Así los recién llegados pierden sus cabezas entre danzas y andanzas de la muerte, mientras viejas estructuras crecen.
Más de un fraile apóstata ofreciendo sacrificios de jóvenes y niños entregados, en ceremonias de un poder humano endemoniado.
Hogueras, orgías de esperma, festines y banquetes con bandejas de fetos abortados.
Pierde sangre el pueblo; sangre que baña y alimenta sectas, mientras se mecen las cunas de futuros santos inocentes.
El miedo y el silencio son el revés de la trama; el otro lado del trapo mágico que impide ver, quiénes están detrás de las caretas.
Esta tendencia que pone en evidencia un auge del género negro, tanto de la novela policial como de libros de investigación sobre hechos reales, seguramente tiene una razón de ser, una explicación; ¿qué lectura podríamos hacer sobre este “boom”?
Mi opinión de lector voraz (y no de especialista en policiales, cosa que no soy) es que en la actualidad no hay un boom de la novela policial, ya sea de ficción o no-ficción. Durante el siglo XIX, Poe escribió relatos policiales geniales y populares, al igual que Anton Chejov, quien concibió dos joyas del género: el cuento La cerilla sueca y la novela Extraña confesión. Durante el siglo XX, el policial creció y alcanzó picos de calidad y popularidad con Dashiell Hammett, Patricia Highsmith, Raymond Chandler y Rodolfo Walsh, por mencionar caprichosamente solo a cuatro de los grandes. Con esto quiero decir que las historias policiales no son parte de un boom acotado a un período de tiempo determinado, sino que llaman la atención y son populares siempre porque están atravesadas por grandes temas que tocan la fibra de cualquier ser humano: vida, muerte, amor, odio. Toda historia policial invita a reflexionar, no solo sobre un crimen puntual, sino sobre la naturaleza del sistema en que vivimos y la naturaleza del ser humano. Y eso atrapa e interpela a cualquier lector de cualquier lugar del mundo en cualquier época.
¿Qué te llevó a viajar a la ciudad de Mercedes, a Corrientes? ¿Qué despertó tanto interés en vos, como para decidir tomar contacto directo con aquella realidad, con aspectos relacionados con aquel crimen?

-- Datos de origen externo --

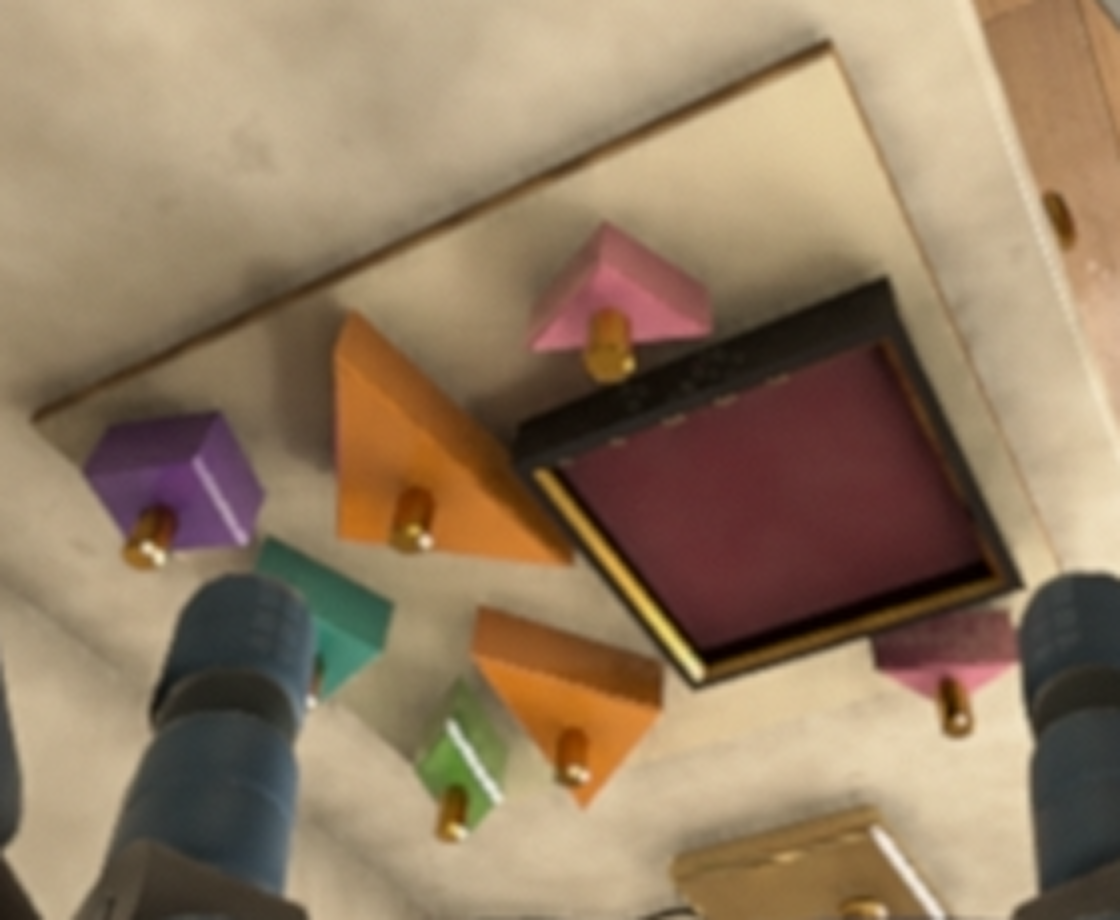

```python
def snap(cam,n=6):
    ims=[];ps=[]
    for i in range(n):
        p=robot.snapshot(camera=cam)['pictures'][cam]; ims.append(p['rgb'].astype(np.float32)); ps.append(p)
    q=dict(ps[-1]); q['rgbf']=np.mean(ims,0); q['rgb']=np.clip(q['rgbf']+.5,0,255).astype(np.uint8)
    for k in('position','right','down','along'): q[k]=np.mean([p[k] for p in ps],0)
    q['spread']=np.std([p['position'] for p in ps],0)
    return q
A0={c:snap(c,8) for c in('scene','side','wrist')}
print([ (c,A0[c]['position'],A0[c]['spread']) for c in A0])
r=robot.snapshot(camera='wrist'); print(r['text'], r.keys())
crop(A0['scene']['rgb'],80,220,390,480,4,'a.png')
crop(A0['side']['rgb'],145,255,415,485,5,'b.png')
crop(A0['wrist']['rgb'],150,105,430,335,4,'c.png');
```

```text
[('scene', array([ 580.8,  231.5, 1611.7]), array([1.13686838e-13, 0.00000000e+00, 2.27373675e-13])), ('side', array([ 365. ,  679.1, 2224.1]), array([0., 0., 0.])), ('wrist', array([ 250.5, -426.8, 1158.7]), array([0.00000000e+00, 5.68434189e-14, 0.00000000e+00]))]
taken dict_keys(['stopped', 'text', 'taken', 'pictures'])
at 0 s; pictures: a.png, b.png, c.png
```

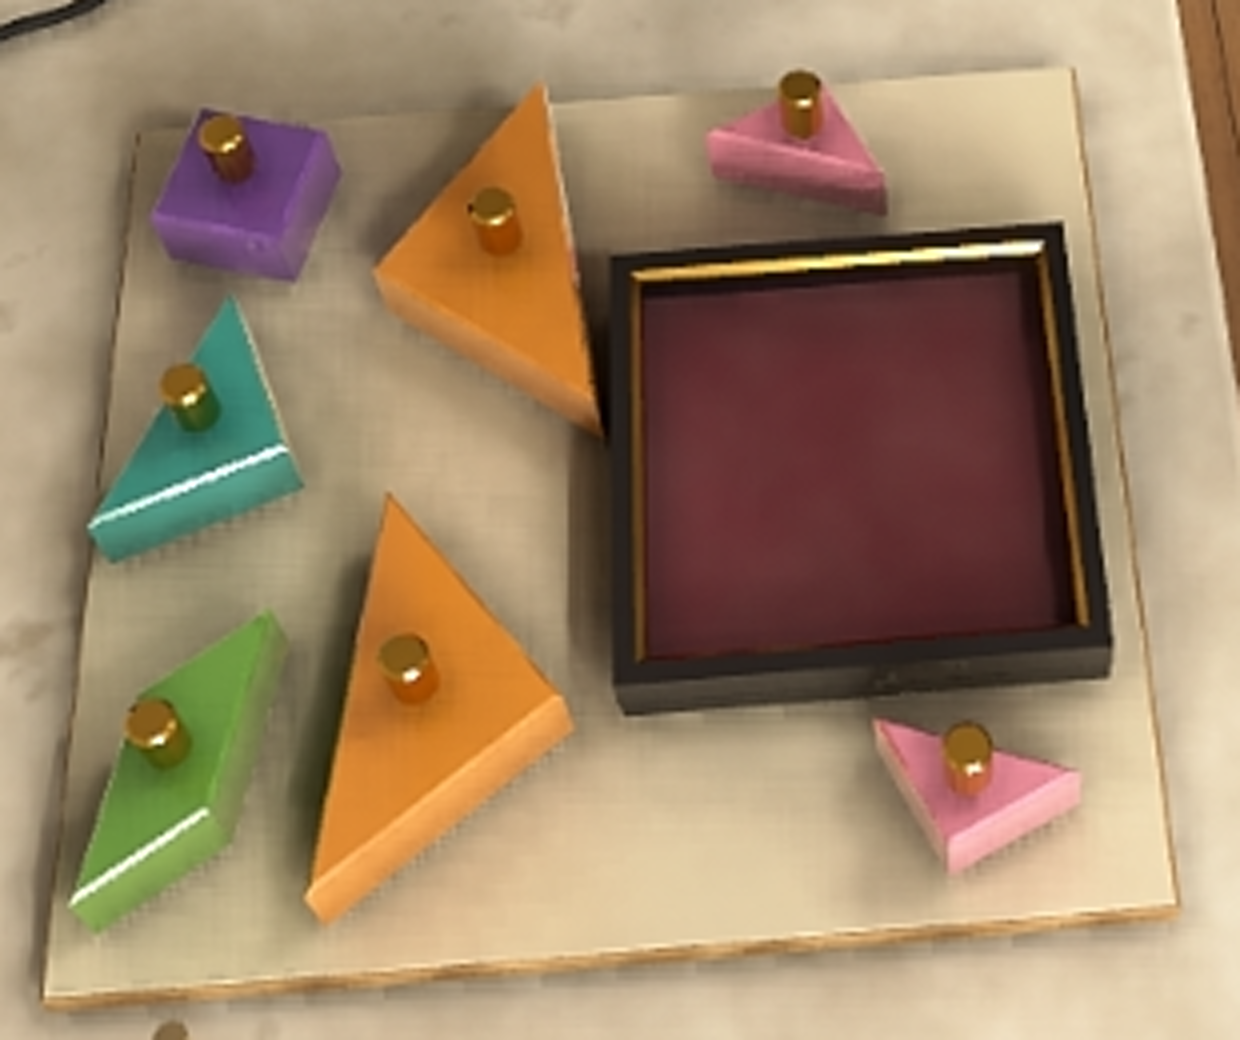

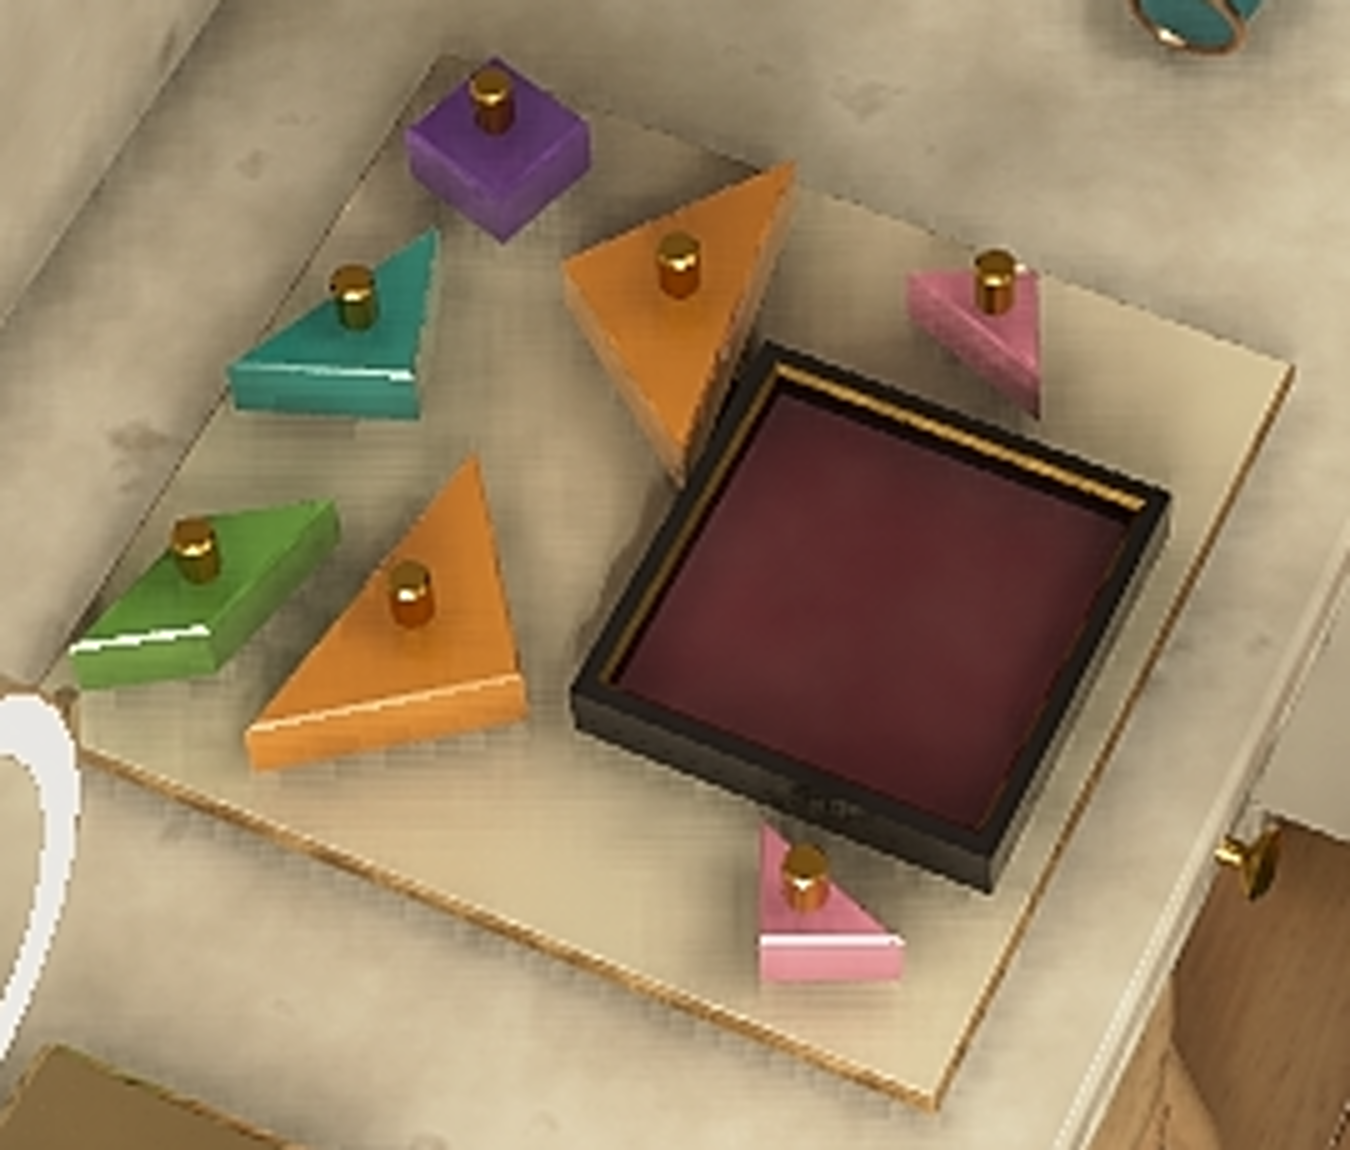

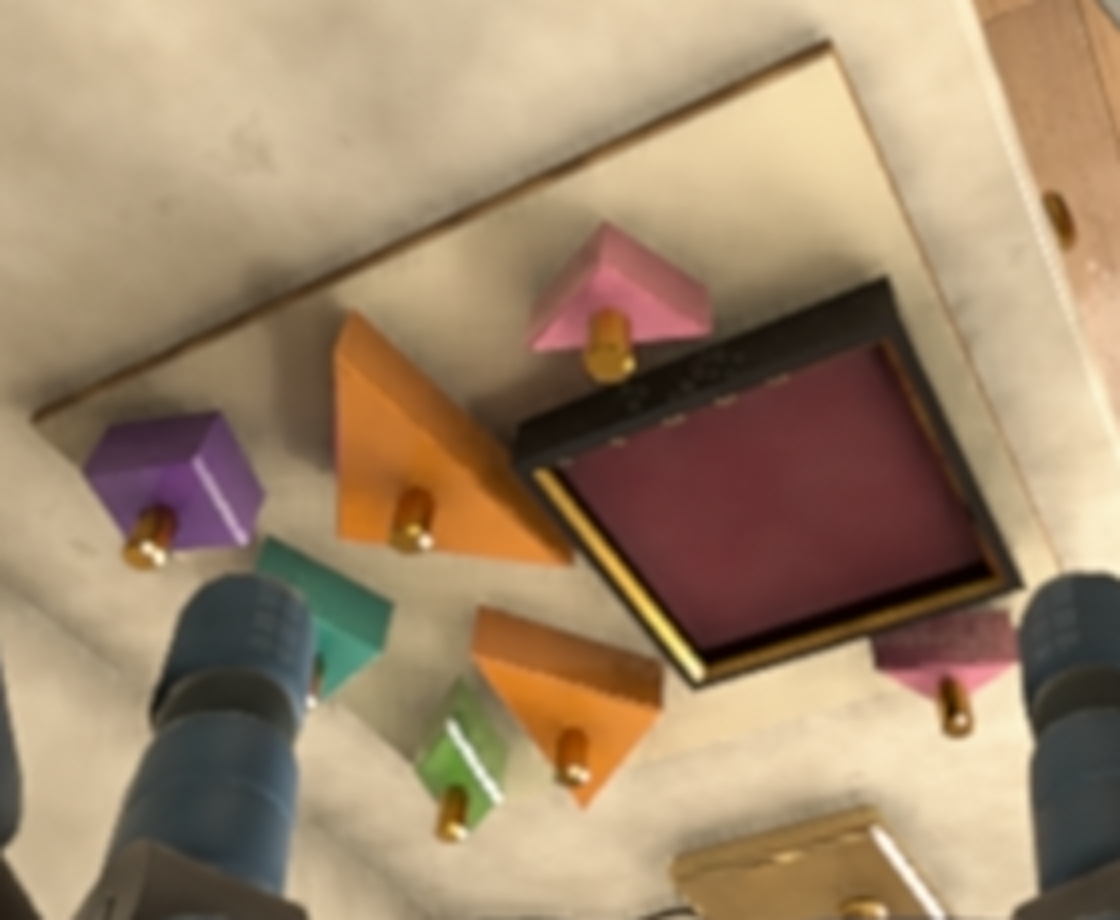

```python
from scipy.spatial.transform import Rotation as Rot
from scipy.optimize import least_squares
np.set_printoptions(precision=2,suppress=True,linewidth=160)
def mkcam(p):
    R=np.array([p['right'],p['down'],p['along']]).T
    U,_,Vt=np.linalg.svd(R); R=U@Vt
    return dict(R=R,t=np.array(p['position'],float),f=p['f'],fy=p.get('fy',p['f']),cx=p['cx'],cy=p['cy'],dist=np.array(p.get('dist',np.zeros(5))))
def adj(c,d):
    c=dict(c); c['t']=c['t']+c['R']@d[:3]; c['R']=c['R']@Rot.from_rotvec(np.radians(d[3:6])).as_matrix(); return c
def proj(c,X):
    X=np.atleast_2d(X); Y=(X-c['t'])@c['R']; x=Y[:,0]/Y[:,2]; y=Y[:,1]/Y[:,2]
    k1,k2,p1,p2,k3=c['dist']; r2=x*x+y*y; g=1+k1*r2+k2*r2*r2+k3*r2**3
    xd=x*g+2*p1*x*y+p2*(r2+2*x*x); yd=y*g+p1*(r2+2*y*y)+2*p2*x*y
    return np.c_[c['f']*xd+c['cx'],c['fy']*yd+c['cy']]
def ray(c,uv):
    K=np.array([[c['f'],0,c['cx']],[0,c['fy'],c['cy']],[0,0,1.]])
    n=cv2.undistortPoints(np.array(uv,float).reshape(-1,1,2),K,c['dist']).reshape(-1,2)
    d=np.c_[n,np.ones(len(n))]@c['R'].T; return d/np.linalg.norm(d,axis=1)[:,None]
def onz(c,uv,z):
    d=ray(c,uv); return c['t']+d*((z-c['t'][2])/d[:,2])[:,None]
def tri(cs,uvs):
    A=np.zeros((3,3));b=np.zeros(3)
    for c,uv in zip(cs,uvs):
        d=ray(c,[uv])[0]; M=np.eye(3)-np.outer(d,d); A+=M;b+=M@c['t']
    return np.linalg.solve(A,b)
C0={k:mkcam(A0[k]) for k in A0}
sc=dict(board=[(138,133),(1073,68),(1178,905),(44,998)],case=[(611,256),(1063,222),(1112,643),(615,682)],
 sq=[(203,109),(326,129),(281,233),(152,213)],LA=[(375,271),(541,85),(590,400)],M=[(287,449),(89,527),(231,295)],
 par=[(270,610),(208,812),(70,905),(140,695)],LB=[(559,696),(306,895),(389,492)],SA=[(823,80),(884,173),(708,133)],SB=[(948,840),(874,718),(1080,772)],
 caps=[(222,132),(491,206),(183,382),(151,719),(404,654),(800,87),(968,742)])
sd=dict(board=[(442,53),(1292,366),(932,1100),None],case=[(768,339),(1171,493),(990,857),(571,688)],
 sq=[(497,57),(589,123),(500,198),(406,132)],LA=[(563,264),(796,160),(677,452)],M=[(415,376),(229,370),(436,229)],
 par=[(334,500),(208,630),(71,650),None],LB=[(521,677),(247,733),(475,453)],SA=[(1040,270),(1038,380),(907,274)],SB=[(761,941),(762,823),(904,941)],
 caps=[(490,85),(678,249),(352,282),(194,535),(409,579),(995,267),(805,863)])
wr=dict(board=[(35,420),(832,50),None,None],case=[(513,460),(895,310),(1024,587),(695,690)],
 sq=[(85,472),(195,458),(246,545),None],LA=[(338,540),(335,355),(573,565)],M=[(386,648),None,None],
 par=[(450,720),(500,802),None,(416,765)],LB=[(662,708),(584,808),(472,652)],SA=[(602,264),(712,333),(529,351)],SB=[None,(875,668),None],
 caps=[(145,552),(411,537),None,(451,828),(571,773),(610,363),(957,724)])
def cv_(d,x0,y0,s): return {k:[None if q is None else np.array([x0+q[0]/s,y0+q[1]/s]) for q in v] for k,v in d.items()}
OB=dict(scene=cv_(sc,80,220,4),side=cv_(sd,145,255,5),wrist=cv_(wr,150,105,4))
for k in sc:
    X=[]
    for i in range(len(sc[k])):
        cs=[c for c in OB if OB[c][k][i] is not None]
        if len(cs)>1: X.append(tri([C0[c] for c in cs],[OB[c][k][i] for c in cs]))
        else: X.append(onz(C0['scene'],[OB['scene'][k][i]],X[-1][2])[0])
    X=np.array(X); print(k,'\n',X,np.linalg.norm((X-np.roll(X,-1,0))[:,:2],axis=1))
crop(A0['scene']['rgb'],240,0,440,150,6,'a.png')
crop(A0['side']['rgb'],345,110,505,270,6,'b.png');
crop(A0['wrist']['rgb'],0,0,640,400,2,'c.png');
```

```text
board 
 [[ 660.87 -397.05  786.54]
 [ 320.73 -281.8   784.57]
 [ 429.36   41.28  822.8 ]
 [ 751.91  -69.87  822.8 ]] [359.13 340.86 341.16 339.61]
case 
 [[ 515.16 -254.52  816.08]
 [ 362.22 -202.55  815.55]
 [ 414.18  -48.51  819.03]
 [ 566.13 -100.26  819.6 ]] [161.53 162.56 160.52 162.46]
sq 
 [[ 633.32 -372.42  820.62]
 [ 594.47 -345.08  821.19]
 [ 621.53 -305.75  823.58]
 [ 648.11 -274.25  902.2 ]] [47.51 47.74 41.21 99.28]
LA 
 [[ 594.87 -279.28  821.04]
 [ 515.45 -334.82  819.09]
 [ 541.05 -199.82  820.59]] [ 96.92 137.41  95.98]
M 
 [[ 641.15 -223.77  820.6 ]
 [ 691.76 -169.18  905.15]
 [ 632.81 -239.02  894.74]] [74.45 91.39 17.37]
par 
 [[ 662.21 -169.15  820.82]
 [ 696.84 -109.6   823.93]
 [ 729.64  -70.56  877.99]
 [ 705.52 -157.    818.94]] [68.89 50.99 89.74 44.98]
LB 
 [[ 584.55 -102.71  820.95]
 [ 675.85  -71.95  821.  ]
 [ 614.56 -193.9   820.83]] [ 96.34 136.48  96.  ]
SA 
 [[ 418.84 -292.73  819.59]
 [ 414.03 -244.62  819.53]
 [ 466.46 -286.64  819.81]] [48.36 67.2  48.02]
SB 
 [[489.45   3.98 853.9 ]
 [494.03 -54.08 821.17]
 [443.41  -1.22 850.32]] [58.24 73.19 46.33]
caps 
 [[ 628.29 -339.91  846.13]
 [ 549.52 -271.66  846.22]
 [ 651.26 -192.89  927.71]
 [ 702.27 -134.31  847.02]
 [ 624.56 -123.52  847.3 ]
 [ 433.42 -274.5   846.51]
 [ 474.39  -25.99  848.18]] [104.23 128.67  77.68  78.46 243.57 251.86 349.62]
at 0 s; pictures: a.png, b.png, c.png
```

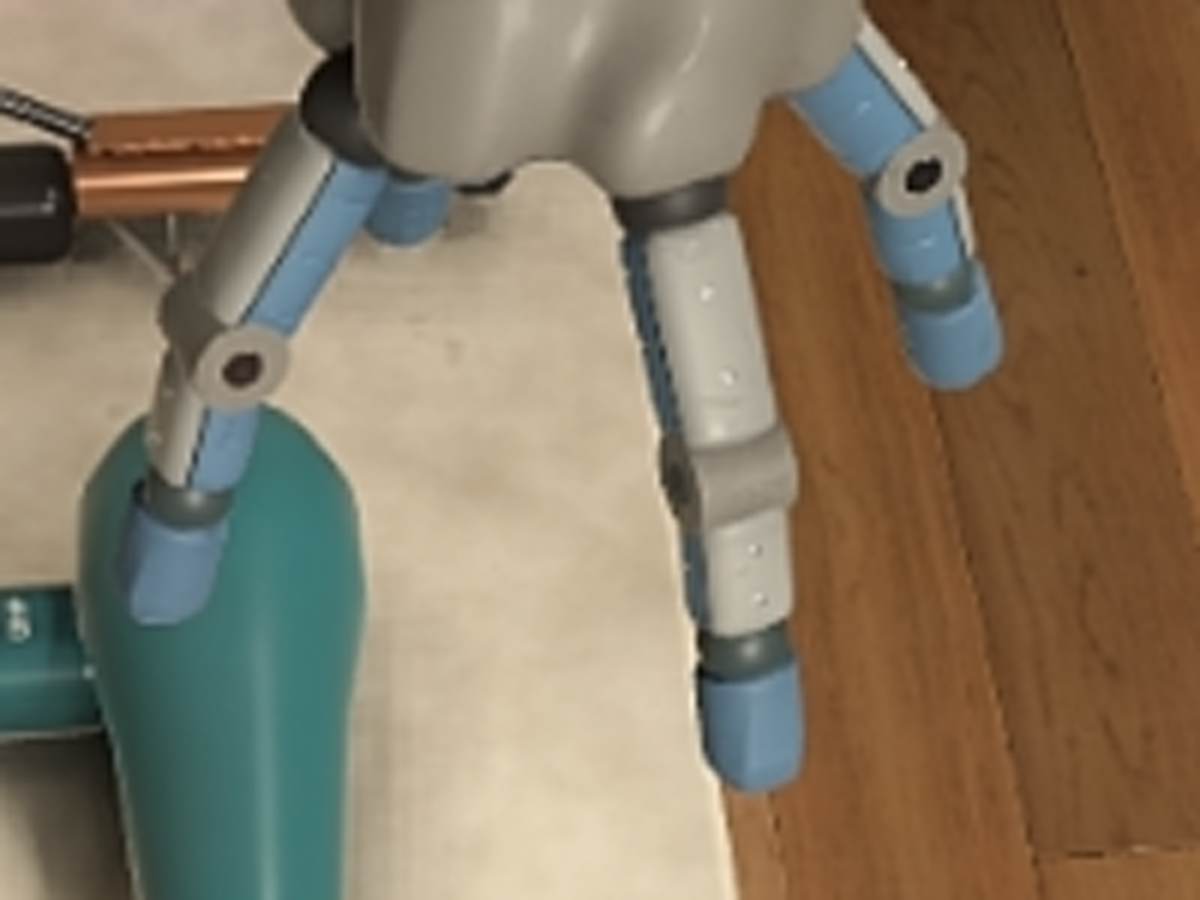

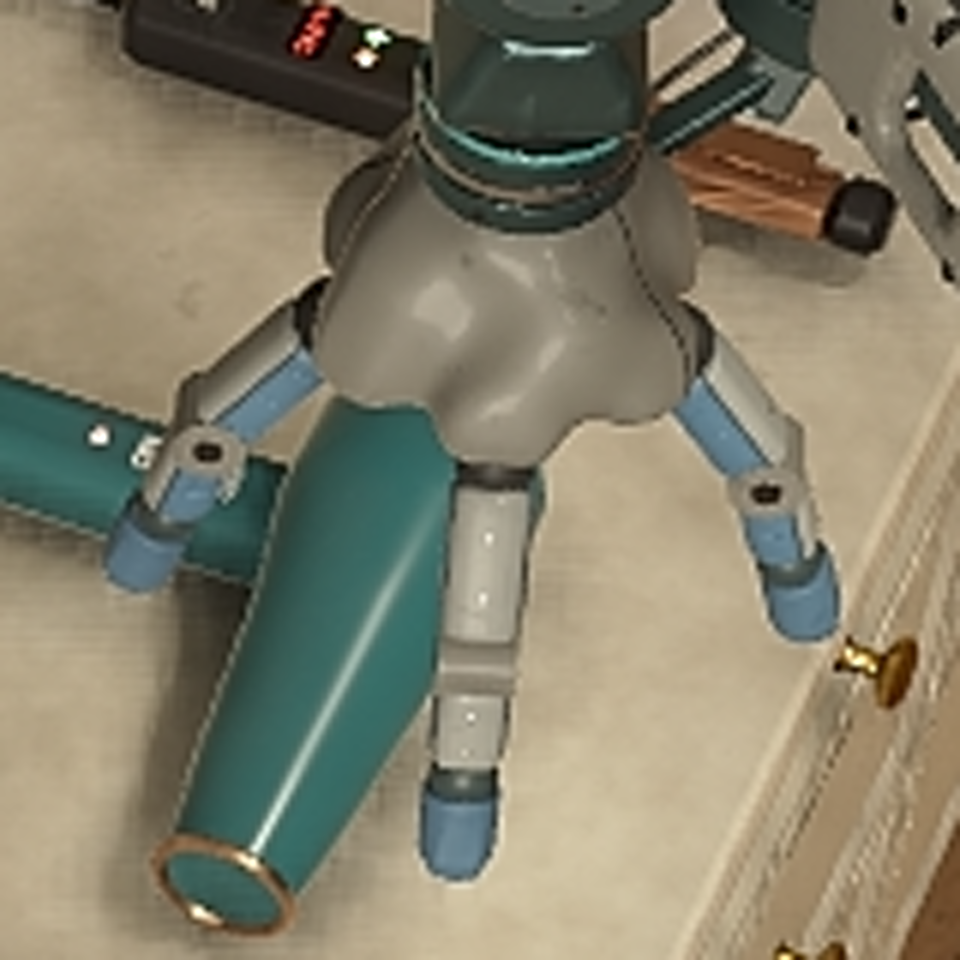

Mi primer contacto con el caso Ramoncito fue la noticia del hallazgo del cadáver decapitado del chico en Mercedes, publicada en octubre de 2006 en los diarios de Corrientes y en algunos nacionales. De entrada, intuí que detrás del crimen había algo más grande. Durante los dos años y medio que seguí el tema a través de los medios, antes de viajar por primera vez a Corrientes, vi que todas las notas solo hablaban del homicidio y de sus características particulares (había ocurrido en el marco del ritual de una secta que mezclaba satanismo, religión afrobrasileña y otras creencias populares correntinas), pero no abrían el juego a cuestiones de fondo, a las causas reales. Fue la monja Martha Pelloni, que vive hace años en Corrientes y lidera una red de lucha contra la trata de personas, quien empezó a plantear que detrás del crimen había corrupción institucional (judicial, policial y política), trata de personas, narcotráfico y otras cuestiones que usaban lo religioso como pantalla. Leer las declaraciones de Pelloni fue un estímulo, una especie de confirmación de que lo que yo intuía (que la historia era mucho más grande que un homicidio) podía ser cierto y empecé a trabajar en el caso.
El suceso criminal que motiva la investigación te conduce, necesariamente, a un escenario más amplio y más complejo. A grandes rasgos, ¿cómo describirías ese escenario, mirándolo con los ojos de la víctima?
Antes de viajar a Corrientes por primera vez, hice un trabajo de archivo muy grande, no solo sobre el caso Ramoncito, sino también sobre la historia de la provincia, su estructura socioeconómica, su cultura y su sistema de creencias. Al llegar a Corrientes y luego a Mercedes, tuve una confirmación que es clave para entender este caso y todo lo que ocurre ahí: la brecha entre ricos (una minoría) y pobres (la enorme mayoría) es escandalosa. Esa situación de injusticia es el tablero ideal para que los poderosos impongan su juego a los demás, que tratan de mantenerse en la partida como pueden: sobreviven tratando de buscar en el «más allá» una justificación a lo que ocurre en el «más acá», que es tan violentamente evidente que los ofende. Ese, siempre fue para mí el escenario de esta historia. Pero no hay que perder de vista que ese escenario se repite en todo el mundo, nada más que cambia de nombre. En lo que tiene que ver estrictamente con el caso Ramoncito, después de hacer algunos viajes a Mercedes y estar hasta el cuello en la historia, confirmé que había algo mucho más grande: los rumores que hablaban de trata, narco y demás ganaban cada vez más entidad a medida que conocía la realidad de Mercedes y tenía acceso a todo el expediente judicial. Vi que en esa trama se entrelazaban, por un lado, el crimen y todo lo que lo rodeaba y, por el otro, la historia, el presente y el futuro de la sociedad donde había ocurrido, y me propuse contarla.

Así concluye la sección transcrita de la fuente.